BEIJING -- China's 2018 trade surplus with the United States surged to a record US$323.3 billion but exports contracted in December as the delayed impact of President Donald Trump's tariff hikes started to hurt demand.
Exports to the United States in 2018 rose 11.3 per cent to $478.4 billion despite Trump's punitive duties in a fight over Chinese technology ambitions, customs data showed Monday. Imports of American goods rose just 0.7 per cent over 2017, reflecting Beijing's retaliatory tariffs and encouragement to importers to buy more from non-U.S. suppliers.
In December, Chinese exports to the United States that had held up through much of the year fell 3.5 per cent from a year earlier to $40.3 billion. Sales to the U.S. market had kept growing by double digits in previous months as Chinese exporters rushed to fill orders, but forecasters said American orders would slump once the full impact of Trump's penalties hit.
The slowdown adds to pressure on Beijing to resolve the battle with Trump at a time when the ruling Communist Party also is trying to reverse an economic slowdown.
"The external environment is still complicated and severe," a customs agency spokesman, Li Kuiwen, said at a news conference.
Li cited dangers including "protectionism and unilateralism" -- a reference to Trump's import controls -- a possible slowdown in global economic growth and a decline in cross-border investment.
U.S. and Chinese officials ended a three-day negotiating session last week with no sign of agreements or word on what their next step would be.
"The record U.S. trade deficit with China will sit uncomfortably with the Trump administration," Nick Marro of the Economist Intelligence Unit said in a report. "That may cast a shadow over the next round of trade talks."
Trump and his Chinese counterpart, Xi Jinping, agreed on Dec. 1 to postpone additional tariff hikes by 90 days while they negotiated. But penalties of up to 25 per cent already imposed on billions of dollars of each other's goods remain in place, raising the cost for American and Chinese buyers of soybeans, medical equipment and other goods.
Trump is pressing Beijing to roll back plans for state-led creation of Chinese champions in robotics and other tech fields. Washington, Europe and other trading partners complain such policies violate its market-opening obligations. Chinese officials have suggested initiatives such as "Made in China 2025" might be opened to foreign companies, but they refuse to abandon strategies they see as a path to prosperity and more global influence.
Chinese leaders are trying to reduce reliance on trade and nurture self-sustaining economic growth based on domestic consumer spending. But their plans call for keeping exports stable to avoid politically dangerous job losses.
Some companies have shifted production of goods bound for the United States out of China to avoid Trump's tariffs. Others are lining up non-Chinese suppliers of industrial components.
December's trade contraction is "like to continue into 2019 due to falling foreign demand, including demand for Chinese-made electronic products," Iris Pang of ING said in a report.
Pang noted Chinese imports of more advanced technology for use in manufacturing smartphones and other higher-technology products declined 14.9 per cent in December, nearly double the size of the contraction in overall trade.
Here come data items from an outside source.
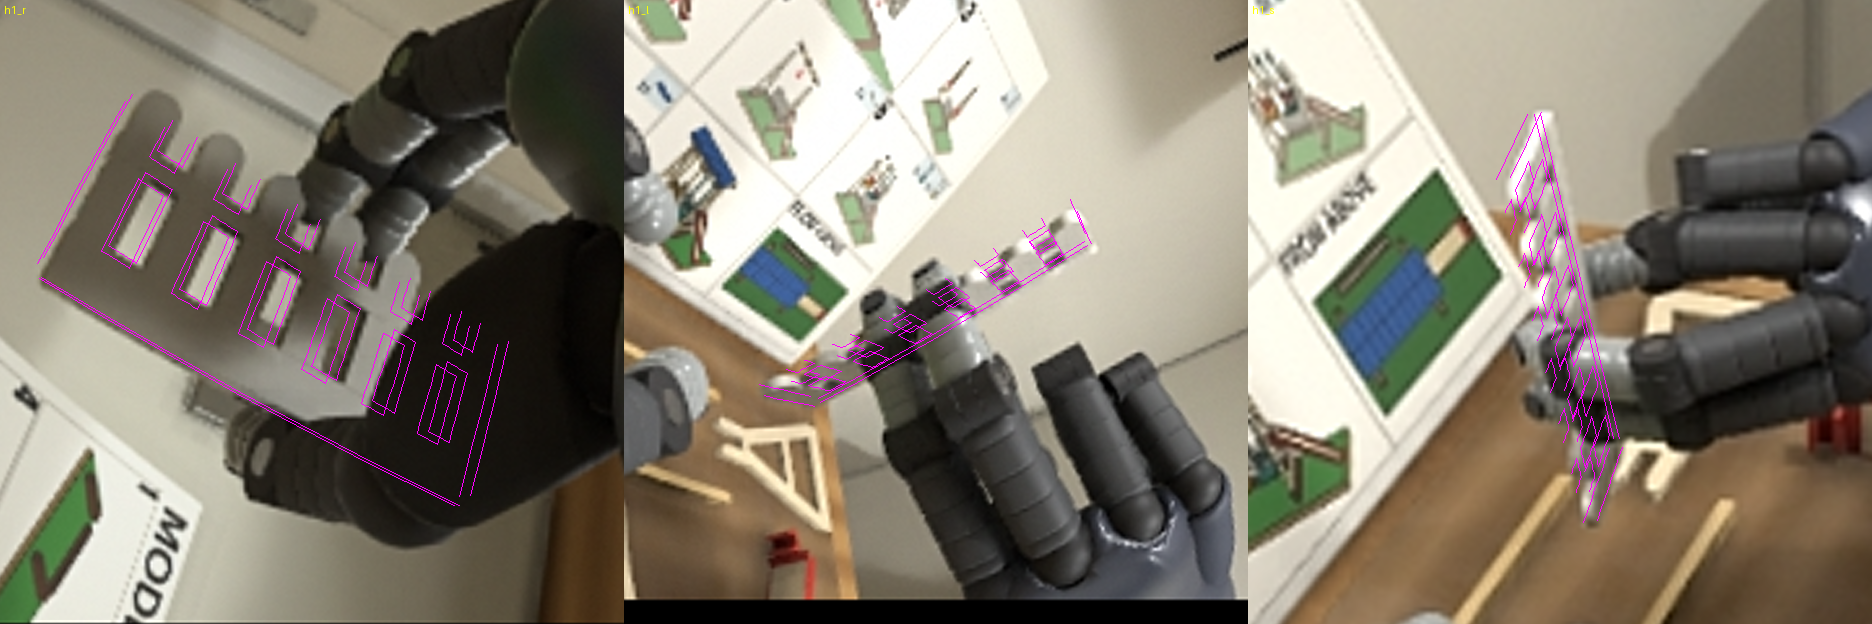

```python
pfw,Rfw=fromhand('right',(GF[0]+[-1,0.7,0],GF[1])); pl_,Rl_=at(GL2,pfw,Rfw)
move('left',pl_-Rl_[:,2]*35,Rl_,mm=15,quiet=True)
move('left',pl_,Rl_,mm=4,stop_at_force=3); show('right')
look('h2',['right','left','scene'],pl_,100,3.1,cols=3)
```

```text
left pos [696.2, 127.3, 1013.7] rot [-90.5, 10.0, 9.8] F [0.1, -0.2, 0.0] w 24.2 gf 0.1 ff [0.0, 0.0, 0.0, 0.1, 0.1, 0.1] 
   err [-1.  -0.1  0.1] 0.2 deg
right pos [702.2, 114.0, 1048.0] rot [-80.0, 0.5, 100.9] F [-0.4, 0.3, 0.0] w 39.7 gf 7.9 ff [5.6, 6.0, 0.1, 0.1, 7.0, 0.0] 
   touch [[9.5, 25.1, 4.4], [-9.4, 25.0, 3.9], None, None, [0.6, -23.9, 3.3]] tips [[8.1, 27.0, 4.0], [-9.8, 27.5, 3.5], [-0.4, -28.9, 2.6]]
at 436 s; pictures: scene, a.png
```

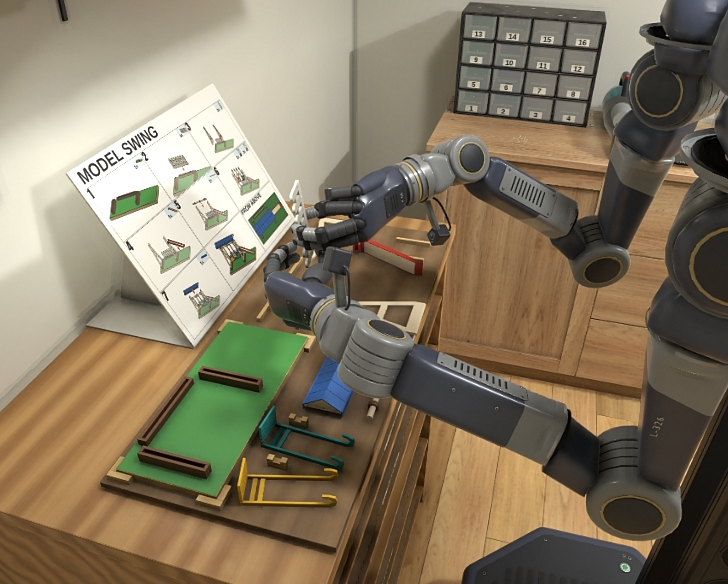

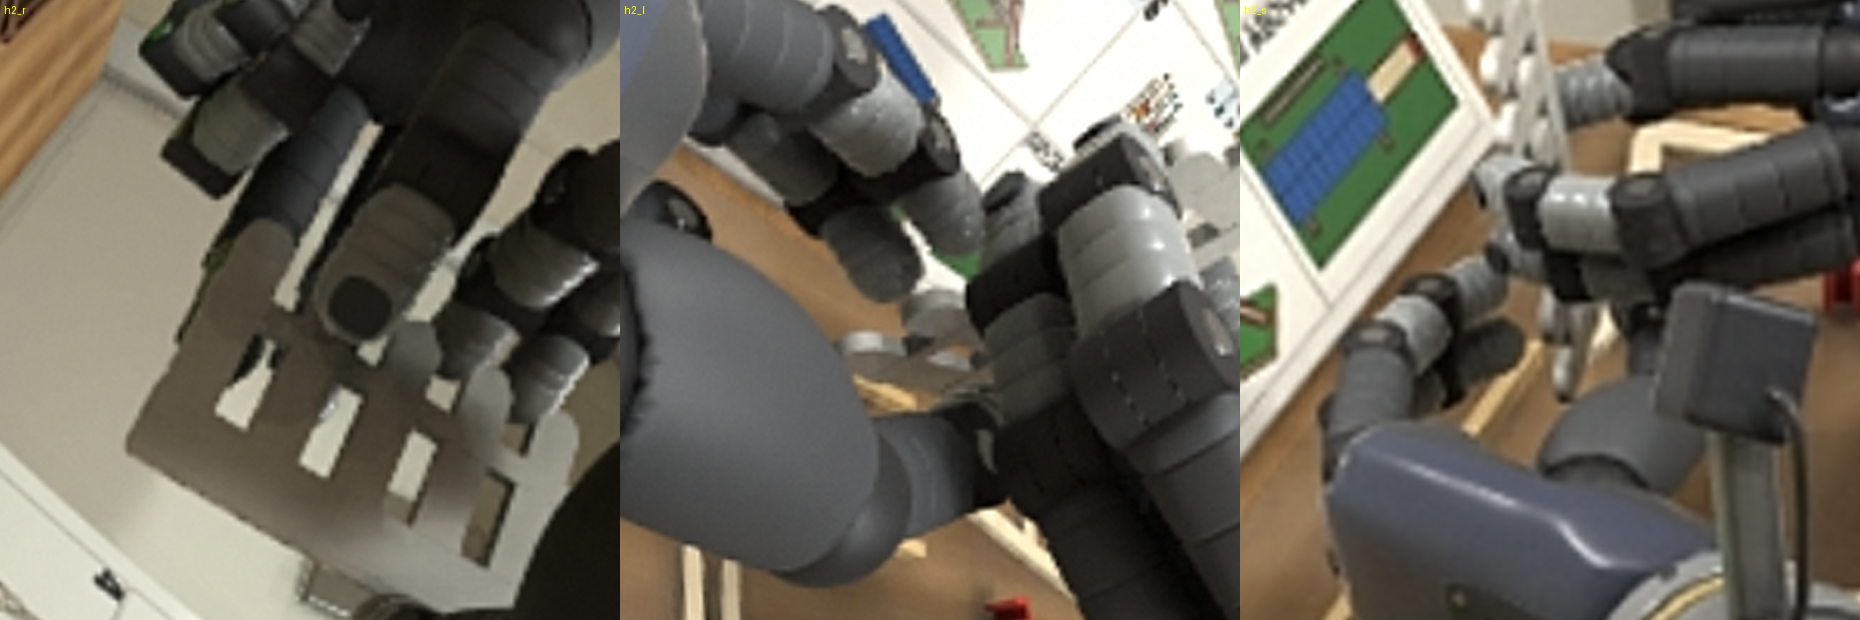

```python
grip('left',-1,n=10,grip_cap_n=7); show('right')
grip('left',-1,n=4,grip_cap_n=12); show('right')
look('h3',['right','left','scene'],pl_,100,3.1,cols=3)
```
That likely is due in part to "foreign companies avoiding using China-made electronic components," said Pang in a report.
In December, China's global exports shrank 4.5 per cent to $221.2 billion while imports declined 7.2 per cent to $164.2 billion.
For the full year, global exports rose 7.1 per cent to $2.5 trillion, down from the 7.9 per cent rate for 2017. Imports rose 12.9 per cent to $2.1 trillion, down from the previous year's 15.9 per cent.
The country's global trade surplus was $352 billion, a marked drop from 2017's $509.7 billion. That reflects relatively stronger Chinese economic growth and consumer demand compared with its trading partners.
Given Trump's frustration with China's huge trade gap with the United States, the latest data might fuel demands by hardliners in Washington to punish Beijing.
Still, Louis Kuijs of Oxford Economics says he expects Washington to extend its 90-day deadline following the "positive vibes" of last week's talks.
"We do not see the U.S. fully removing the spectre of tariff hikes any time soon," he said in a report. But a deal for "a more lasting suspension of new tariffs" looks more likely.